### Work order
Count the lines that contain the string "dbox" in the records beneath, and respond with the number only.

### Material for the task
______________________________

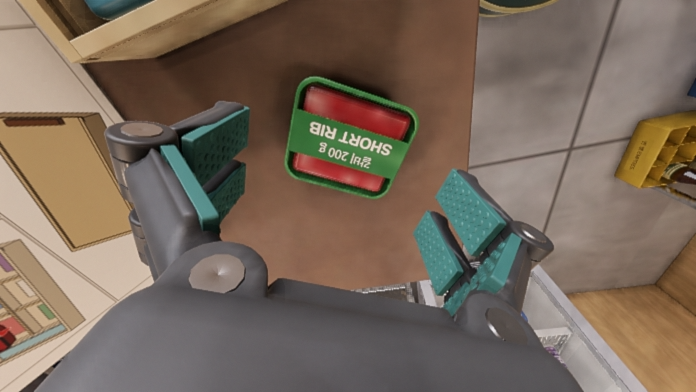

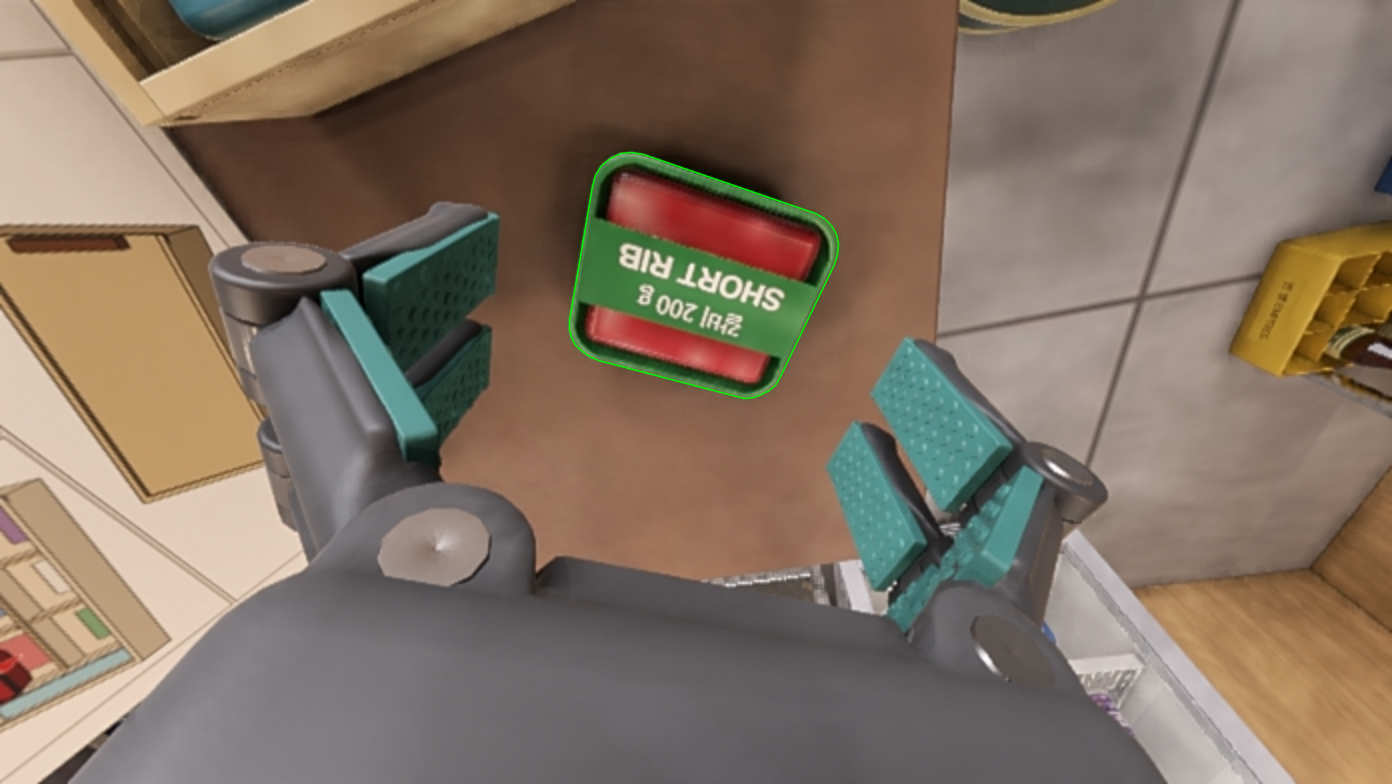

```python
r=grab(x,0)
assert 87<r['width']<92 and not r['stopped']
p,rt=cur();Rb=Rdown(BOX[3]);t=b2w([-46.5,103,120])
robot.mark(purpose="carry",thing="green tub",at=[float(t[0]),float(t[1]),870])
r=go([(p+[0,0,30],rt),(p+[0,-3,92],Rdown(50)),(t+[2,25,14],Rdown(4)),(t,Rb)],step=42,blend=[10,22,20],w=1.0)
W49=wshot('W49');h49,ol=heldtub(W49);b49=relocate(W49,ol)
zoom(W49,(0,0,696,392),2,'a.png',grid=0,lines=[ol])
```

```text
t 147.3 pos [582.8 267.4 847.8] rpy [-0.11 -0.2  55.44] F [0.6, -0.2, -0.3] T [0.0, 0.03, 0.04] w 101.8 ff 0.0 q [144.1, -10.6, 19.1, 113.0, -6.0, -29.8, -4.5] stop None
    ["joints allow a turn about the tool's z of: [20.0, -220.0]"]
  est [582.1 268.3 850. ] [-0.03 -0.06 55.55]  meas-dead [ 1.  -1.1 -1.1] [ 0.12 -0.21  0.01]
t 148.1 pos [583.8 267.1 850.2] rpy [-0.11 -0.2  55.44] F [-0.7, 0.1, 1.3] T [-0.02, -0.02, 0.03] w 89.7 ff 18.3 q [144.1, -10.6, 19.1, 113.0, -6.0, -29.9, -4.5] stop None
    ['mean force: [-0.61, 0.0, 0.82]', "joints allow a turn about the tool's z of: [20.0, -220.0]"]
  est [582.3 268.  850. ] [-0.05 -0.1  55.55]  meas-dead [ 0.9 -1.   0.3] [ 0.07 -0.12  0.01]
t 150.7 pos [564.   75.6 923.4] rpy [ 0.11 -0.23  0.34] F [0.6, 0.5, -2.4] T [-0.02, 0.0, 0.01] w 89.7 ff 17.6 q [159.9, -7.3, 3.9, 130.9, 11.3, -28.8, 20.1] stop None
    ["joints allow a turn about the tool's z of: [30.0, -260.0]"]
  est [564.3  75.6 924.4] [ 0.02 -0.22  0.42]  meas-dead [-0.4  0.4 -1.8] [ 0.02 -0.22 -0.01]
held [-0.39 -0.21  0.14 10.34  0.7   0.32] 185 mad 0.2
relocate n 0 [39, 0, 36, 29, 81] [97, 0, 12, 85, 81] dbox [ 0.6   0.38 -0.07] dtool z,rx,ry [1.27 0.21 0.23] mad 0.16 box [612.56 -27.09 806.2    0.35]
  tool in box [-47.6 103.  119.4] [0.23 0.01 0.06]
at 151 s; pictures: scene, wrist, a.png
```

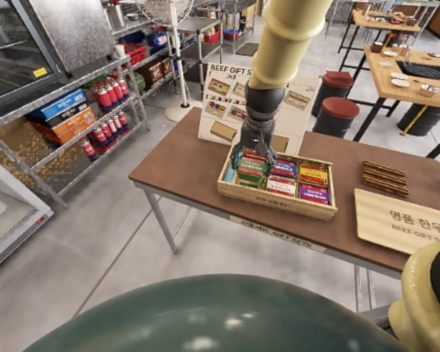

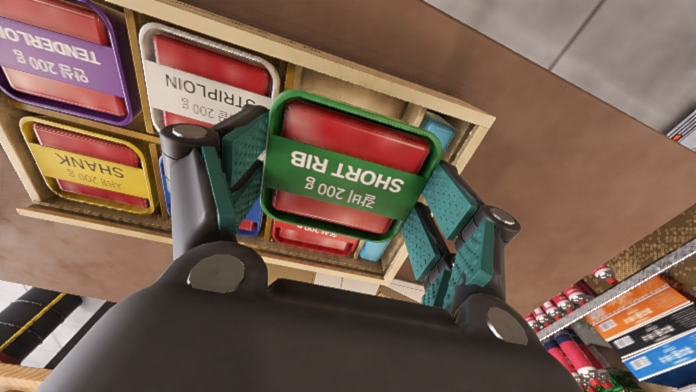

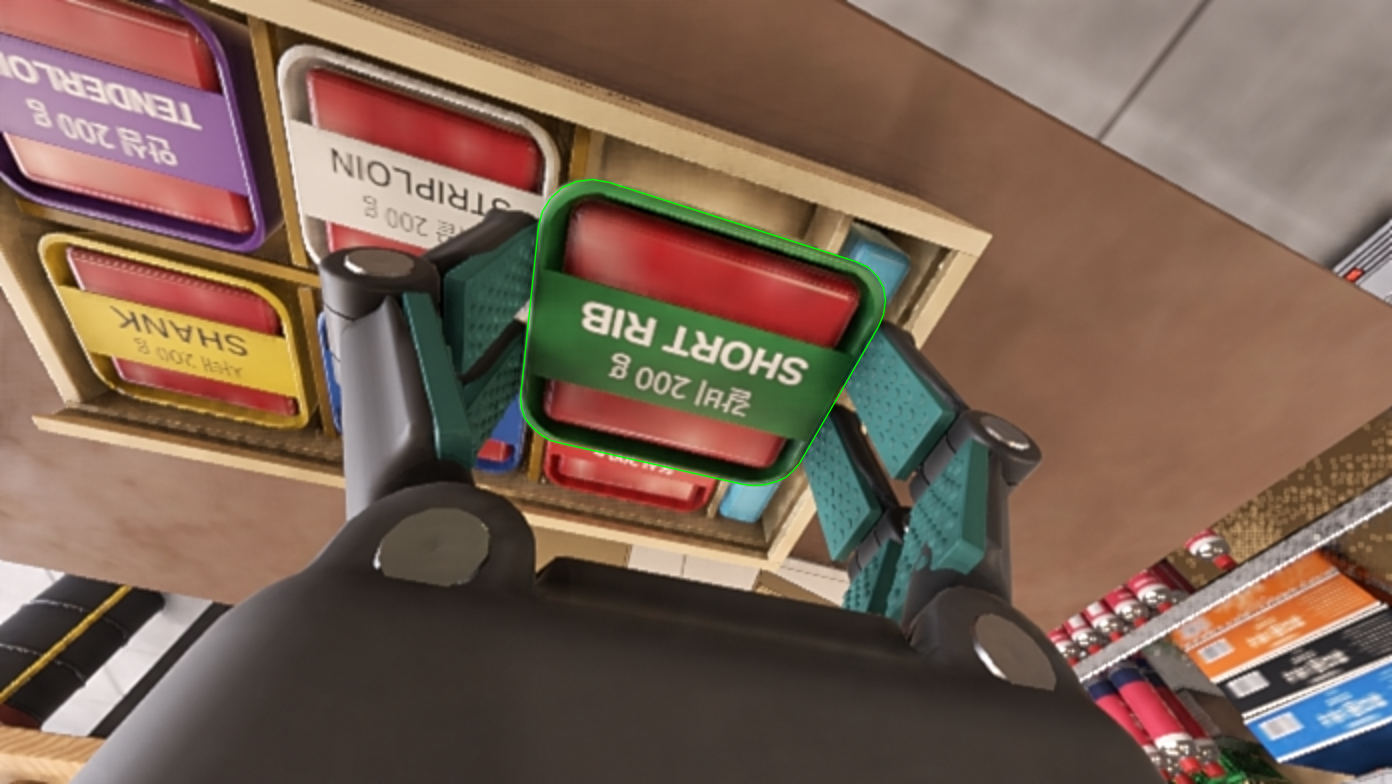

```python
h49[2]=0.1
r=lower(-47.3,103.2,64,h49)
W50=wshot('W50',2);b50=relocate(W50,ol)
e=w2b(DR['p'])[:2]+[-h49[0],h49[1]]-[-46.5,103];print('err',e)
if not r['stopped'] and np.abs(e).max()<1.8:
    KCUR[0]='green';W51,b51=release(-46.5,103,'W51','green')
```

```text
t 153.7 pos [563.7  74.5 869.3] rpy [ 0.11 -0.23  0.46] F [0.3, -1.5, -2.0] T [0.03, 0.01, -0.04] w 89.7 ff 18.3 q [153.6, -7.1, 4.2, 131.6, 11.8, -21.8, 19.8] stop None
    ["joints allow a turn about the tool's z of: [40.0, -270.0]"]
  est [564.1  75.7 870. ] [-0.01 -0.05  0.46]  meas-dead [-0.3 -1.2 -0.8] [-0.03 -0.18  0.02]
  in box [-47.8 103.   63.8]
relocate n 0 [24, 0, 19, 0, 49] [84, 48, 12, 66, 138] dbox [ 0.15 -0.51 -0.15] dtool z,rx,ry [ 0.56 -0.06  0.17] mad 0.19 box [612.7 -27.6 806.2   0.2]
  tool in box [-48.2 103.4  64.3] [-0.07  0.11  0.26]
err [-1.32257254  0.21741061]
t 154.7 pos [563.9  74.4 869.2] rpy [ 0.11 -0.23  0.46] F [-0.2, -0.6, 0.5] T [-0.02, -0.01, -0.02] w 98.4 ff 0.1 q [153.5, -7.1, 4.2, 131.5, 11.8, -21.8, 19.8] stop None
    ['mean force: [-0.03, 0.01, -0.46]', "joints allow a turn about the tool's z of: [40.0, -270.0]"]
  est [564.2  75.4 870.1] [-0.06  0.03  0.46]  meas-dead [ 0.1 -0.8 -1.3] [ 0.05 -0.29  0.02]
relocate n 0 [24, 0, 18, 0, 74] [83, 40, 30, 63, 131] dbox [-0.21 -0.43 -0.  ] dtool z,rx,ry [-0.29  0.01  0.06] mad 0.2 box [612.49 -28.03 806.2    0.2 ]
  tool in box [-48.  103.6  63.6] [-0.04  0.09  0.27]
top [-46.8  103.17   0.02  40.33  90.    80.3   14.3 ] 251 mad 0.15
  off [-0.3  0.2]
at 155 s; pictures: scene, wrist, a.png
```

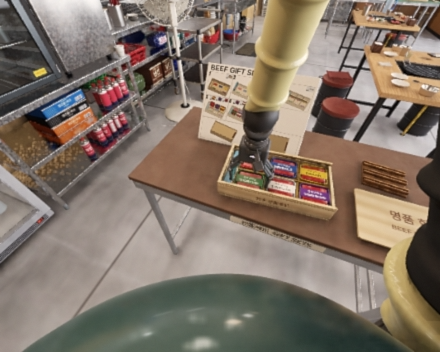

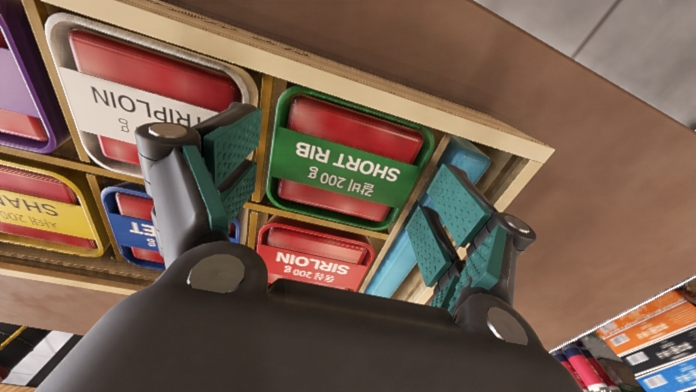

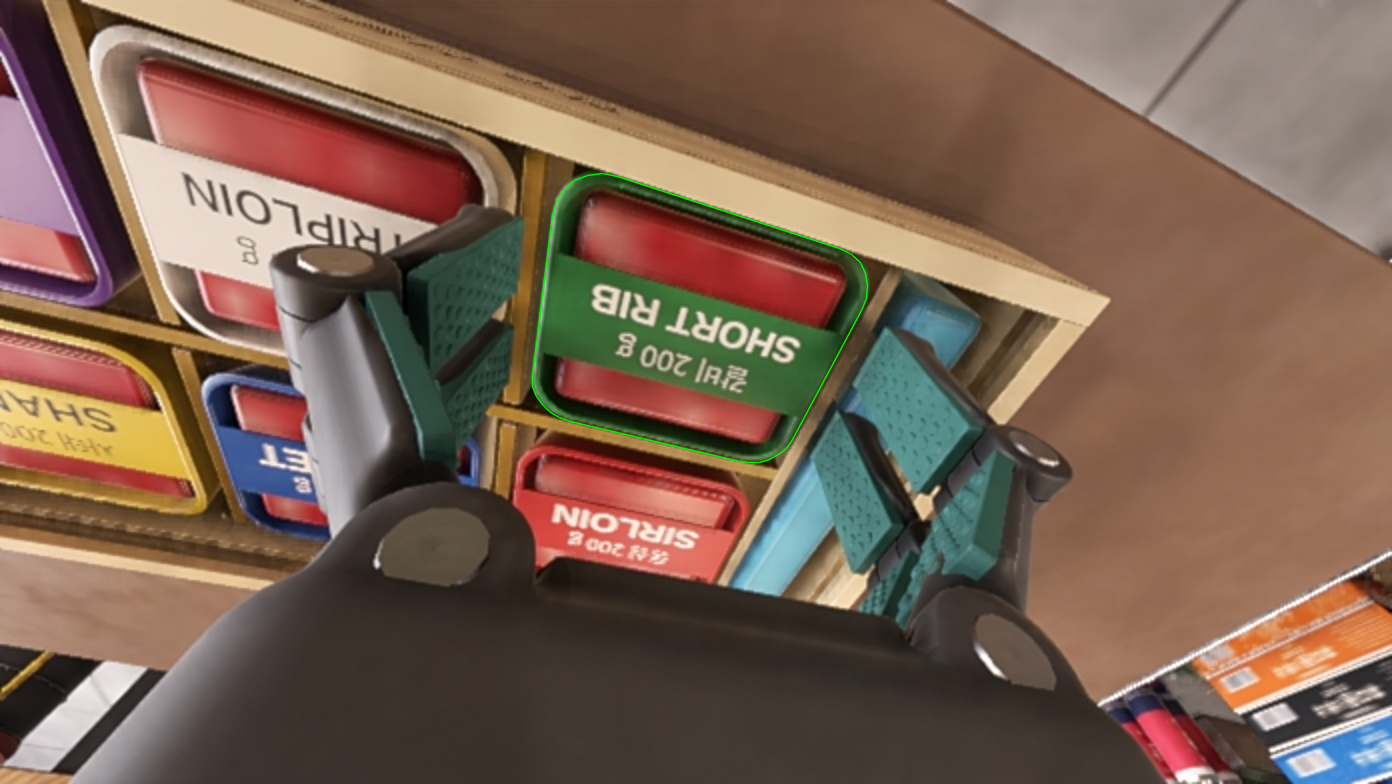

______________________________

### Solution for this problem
3